Dayana Sharon Marconi

Dayana Sharon Marconi

Dayana Sharon Marconi is an Italian artist based in Rome. In 2012 she moved to London and then to China and subsequently worked and travelled across Asia, Europe and the USA creating photographic projects with the aim of exploring different cultures and embracing diversity. She achieved a BA in Intercultural Studies at the University of Trieste in Italy, and she is currently enrolled as MA Photography student at Falmouth University, Cornwall, UK.

In her work, she is interested in exploring the ways in which photography can be used as a tool for psychological and emotional research, investigating her inner world and the one of the portrayed individuals and viewers.

Her latest work “I can hear you now” is a two-year project which employs great variety of visual solutions and artistic choices: photography, moving images, sounds and score create a 360-degrees experience and viewers, following its Itinerary, can explore themselves while observing “the other”. Thanks to the collaboration with artists and different professionals, she made the project adaptable to a wider audience: the artistic experience is accompanied by scientific and historical interpretations and the visual research by an analytical approach.

In her “Sequences”, she photographically portrays the whole emotional path her sitters followed in front of her camera: the use of long-exposure allowed her to depict those moments of emotional liberation capturing with her lenses facial expressions and body movements at the same time, proving that individuality and diversity have an important role also in the way we suffer.
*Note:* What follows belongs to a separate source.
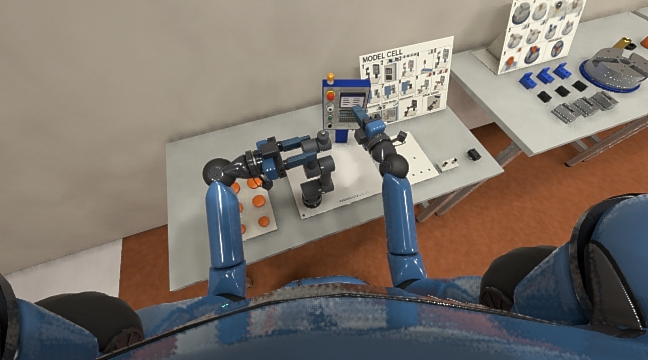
They are structured in contact sheets, because this format allowed her to present the whole sequence of decisive moments that, altogether, take to a climax and to a subsequent emotional reaction to that strong externalisation of negative feelings.

 

These images are accompanied by related “Confrontation sheets” which portray two different emotions screamed away by the same people portrayed in her “Sequences”, this because the reasons of our suffering are not given by a singular feeling, but by a combination of them. Identifying the sources of their malaise and focusing of them, her sitters have the chance to actually let them go. Inspired by the work done by Dr Paul Ekman, these images are also born to ask viewers to actively participate, avoiding a voyeuristic approach to her project. They are asked to identify those feeling, playing an active role in her project.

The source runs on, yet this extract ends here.